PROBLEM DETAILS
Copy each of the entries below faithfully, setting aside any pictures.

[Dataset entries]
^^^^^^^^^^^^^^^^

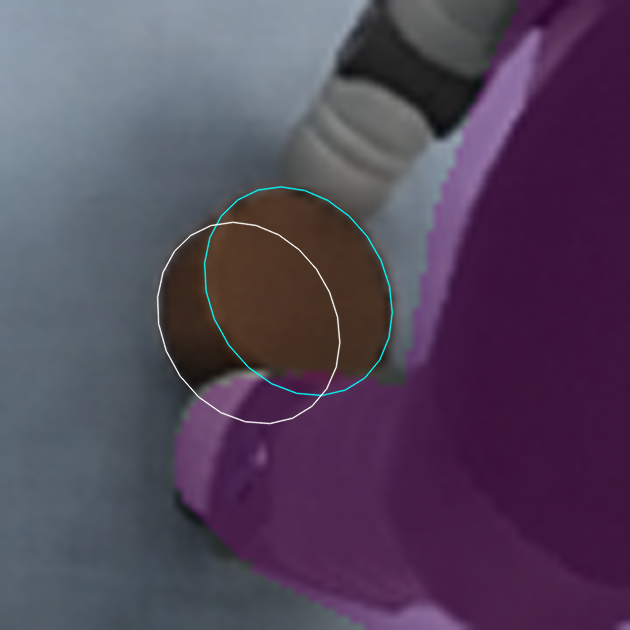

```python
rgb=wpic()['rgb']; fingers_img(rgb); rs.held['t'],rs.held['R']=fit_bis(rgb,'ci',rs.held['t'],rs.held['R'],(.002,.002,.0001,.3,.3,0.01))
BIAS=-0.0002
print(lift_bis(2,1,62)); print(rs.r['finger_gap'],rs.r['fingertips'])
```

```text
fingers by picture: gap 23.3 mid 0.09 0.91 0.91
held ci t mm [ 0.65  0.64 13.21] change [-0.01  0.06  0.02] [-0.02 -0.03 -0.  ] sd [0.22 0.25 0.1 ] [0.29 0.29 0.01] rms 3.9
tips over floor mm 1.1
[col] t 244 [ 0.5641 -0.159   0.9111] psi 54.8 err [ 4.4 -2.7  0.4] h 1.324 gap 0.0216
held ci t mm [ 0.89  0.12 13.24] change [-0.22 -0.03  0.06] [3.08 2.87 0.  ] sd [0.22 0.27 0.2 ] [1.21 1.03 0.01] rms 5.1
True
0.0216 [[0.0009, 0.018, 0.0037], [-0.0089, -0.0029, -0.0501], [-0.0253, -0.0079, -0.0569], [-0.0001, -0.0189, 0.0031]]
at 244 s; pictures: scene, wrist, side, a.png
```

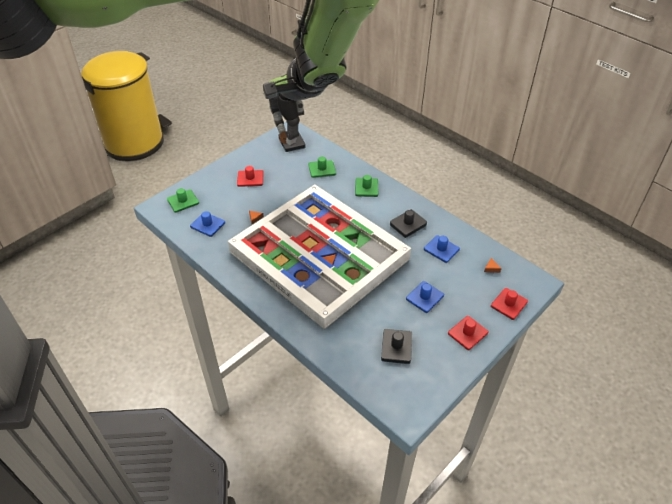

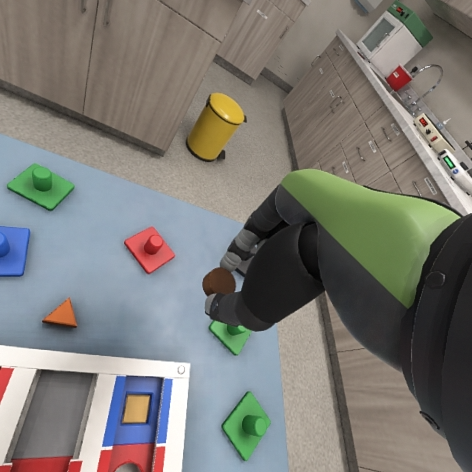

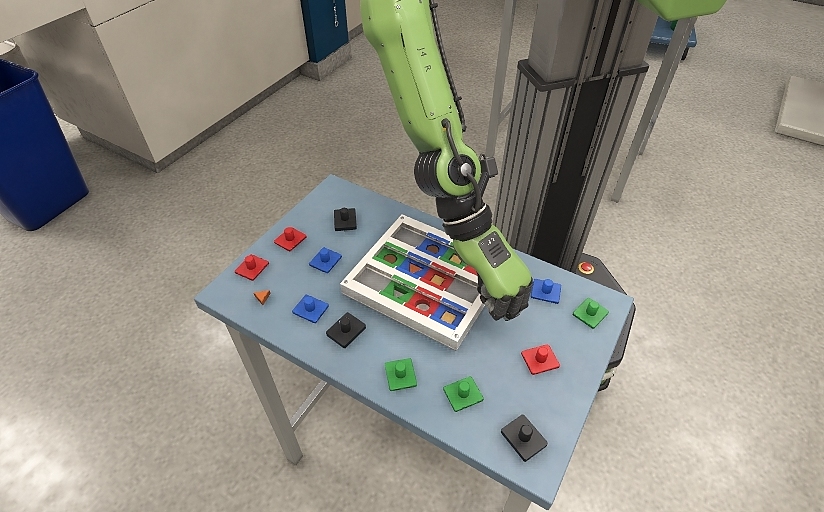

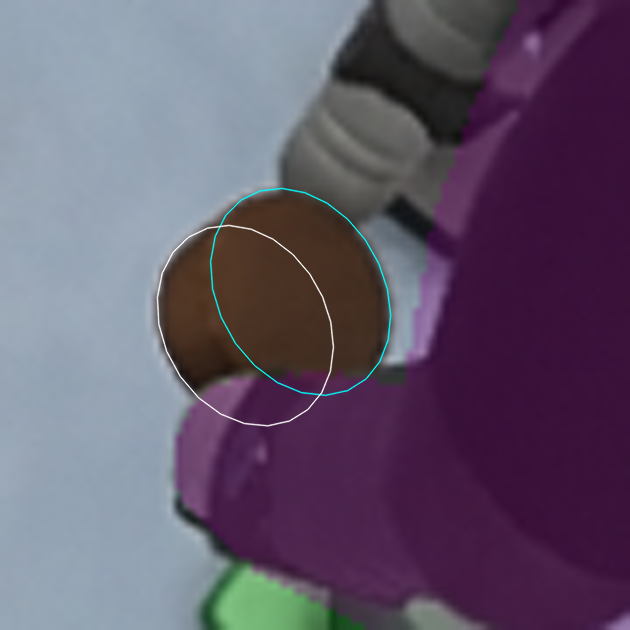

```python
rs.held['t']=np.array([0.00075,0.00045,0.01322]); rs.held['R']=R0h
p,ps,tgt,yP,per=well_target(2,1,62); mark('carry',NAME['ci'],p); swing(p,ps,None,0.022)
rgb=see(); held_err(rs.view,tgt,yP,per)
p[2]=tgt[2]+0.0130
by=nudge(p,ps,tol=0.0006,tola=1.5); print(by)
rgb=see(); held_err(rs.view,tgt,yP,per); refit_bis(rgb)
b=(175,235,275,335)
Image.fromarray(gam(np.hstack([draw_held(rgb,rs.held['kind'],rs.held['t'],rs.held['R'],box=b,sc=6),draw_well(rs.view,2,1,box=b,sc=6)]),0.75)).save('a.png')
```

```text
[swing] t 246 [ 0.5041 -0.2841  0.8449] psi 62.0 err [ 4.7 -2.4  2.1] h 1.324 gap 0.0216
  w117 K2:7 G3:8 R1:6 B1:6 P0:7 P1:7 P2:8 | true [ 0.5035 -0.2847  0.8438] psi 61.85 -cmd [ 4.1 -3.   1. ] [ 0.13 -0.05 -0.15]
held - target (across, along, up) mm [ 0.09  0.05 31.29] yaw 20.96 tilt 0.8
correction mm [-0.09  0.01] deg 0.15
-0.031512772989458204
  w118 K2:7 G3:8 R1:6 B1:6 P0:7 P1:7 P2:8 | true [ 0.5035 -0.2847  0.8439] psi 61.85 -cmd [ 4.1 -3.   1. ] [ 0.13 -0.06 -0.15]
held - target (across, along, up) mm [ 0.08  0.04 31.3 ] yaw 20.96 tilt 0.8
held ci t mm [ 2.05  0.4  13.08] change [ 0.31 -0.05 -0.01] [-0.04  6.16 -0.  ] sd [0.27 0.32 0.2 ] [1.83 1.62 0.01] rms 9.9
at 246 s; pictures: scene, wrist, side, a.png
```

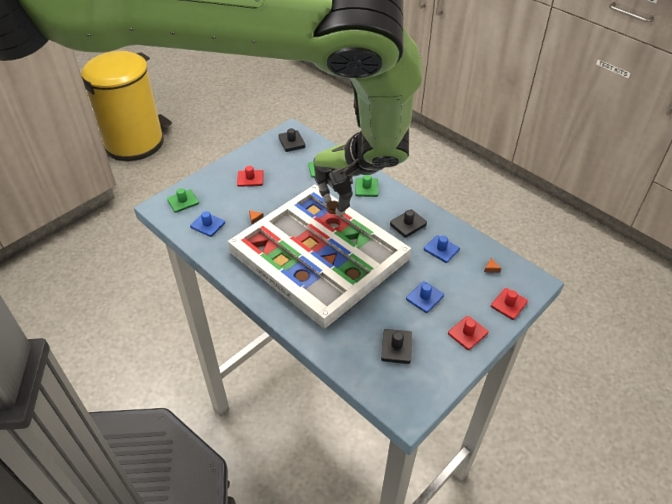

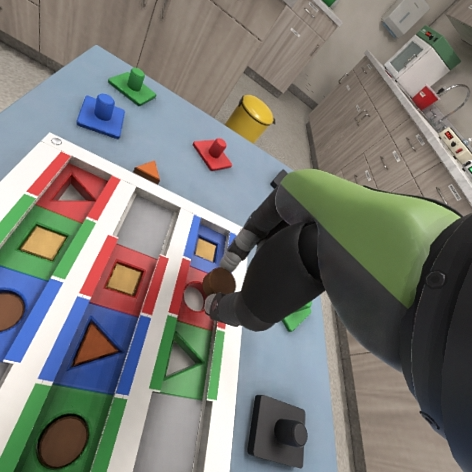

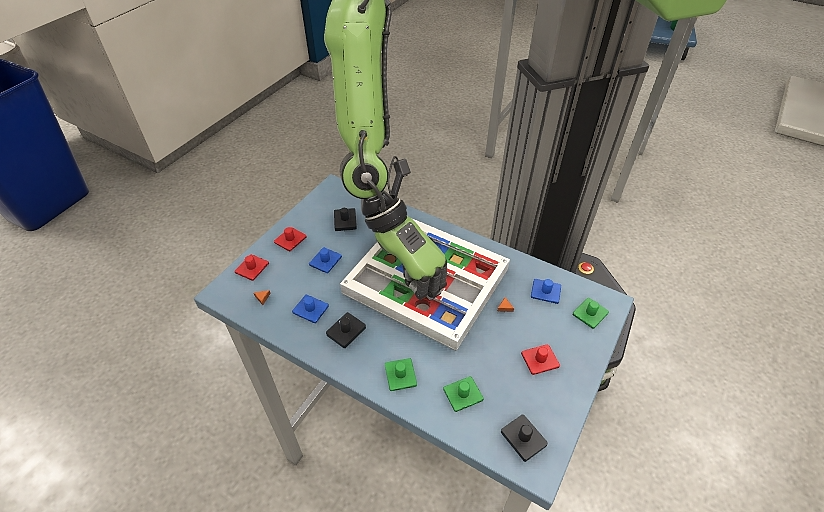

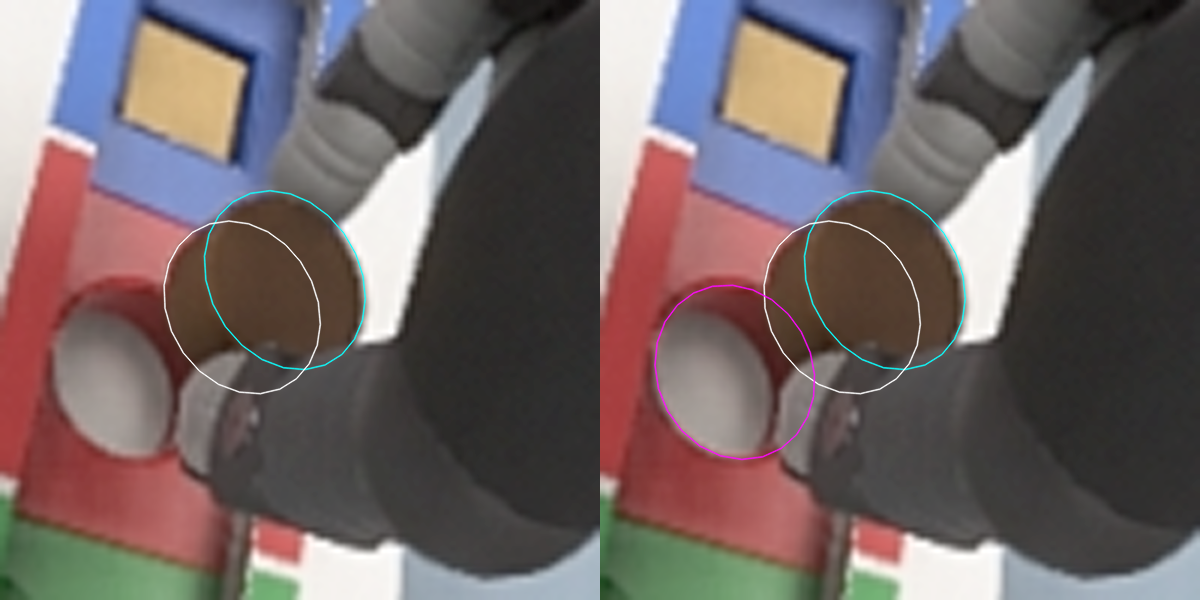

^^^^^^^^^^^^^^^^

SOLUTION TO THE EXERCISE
```python
rgb=wpic()['rgb']; fingers_img(rgb); rs.held['t'],rs.held['R']=fit_bis(rgb,'ci',rs.held['t'],rs.held['R'],(.002,.002,.0001,.3,.3,0.01))
BIAS=-0.0002
print(lift_bis(2,1,62)); print(rs.r['finger_gap'],rs.r['fingertips'])
```

```text
fingers by picture: gap 23.3 mid 0.09 0.91 0.91
held ci t mm [ 0.65  0.64 13.21] change [-0.01  0.06  0.02] [-0.02 -0.03 -0.  ] sd [0.22 0.25 0.1 ] [0.29 0.29 0.01] rms 3.9
tips over floor mm 1.1
[col] t 244 [ 0.5641 -0.159   0.9111] psi 54.8 err [ 4.4 -2.7  0.4] h 1.324 gap 0.0216
held ci t mm [ 0.89  0.12 13.24] change [-0.22 -0.03  0.06] [3.08 2.87 0.  ] sd [0.22 0.27 0.2 ] [1.21 1.03 0.01] rms 5.1
True
0.0216 [[0.0009, 0.018, 0.0037], [-0.0089, -0.0029, -0.0501], [-0.0253, -0.0079, -0.0569], [-0.0001, -0.0189, 0.0031]]
at 244 s; pictures: scene, wrist, side, a.png
```





```python
rs.held['t']=np.array([0.00075,0.00045,0.01322]); rs.held['R']=R0h
p,ps,tgt,yP,per=well_target(2,1,62); mark('carry',NAME['ci'],p); swing(p,ps,None,0.022)
rgb=see(); held_err(rs.view,tgt,yP,per)
p[2]=tgt[2]+0.0130
by=nudge(p,ps,tol=0.0006,tola=1.5); print(by)
rgb=see(); held_err(rs.view,tgt,yP,per); refit_bis(rgb)
b=(175,235,275,335)
Image.fromarray(gam(np.hstack([draw_held(rgb,rs.held['kind'],rs.held['t'],rs.held['R'],box=b,sc=6),draw_well(rs.view,2,1,box=b,sc=6)]),0.75)).save('a.png')
```

```text
[swing] t 246 [ 0.5041 -0.2841  0.8449] psi 62.0 err [ 4.7 -2.4  2.1] h 1.324 gap 0.0216
  w117 K2:7 G3:8 R1:6 B1:6 P0:7 P1:7 P2:8 | true [ 0.5035 -0.2847  0.8438] psi 61.85 -cmd [ 4.1 -3.   1. ] [ 0.13 -0.05 -0.15]
held - target (across, along, up) mm [ 0.09  0.05 31.29] yaw 20.96 tilt 0.8
correction mm [-0.09  0.01] deg 0.15
-0.031512772989458204
  w118 K2:7 G3:8 R1:6 B1:6 P0:7 P1:7 P2:8 | true [ 0.5035 -0.2847  0.8439] psi 61.85 -cmd [ 4.1 -3.   1. ] [ 0.13 -0.06 -0.15]
held - target (across, along, up) mm [ 0.08  0.04 31.3 ] yaw 20.96 tilt 0.8
held ci t mm [ 2.05  0.4  13.08] change [ 0.31 -0.05 -0.01] [-0.04  6.16 -0.  ] sd [0.27 0.32 0.2 ] [1.83 1.62 0.01] rms 9.9
at 246 s; pictures: scene, wrist, side, a.png
```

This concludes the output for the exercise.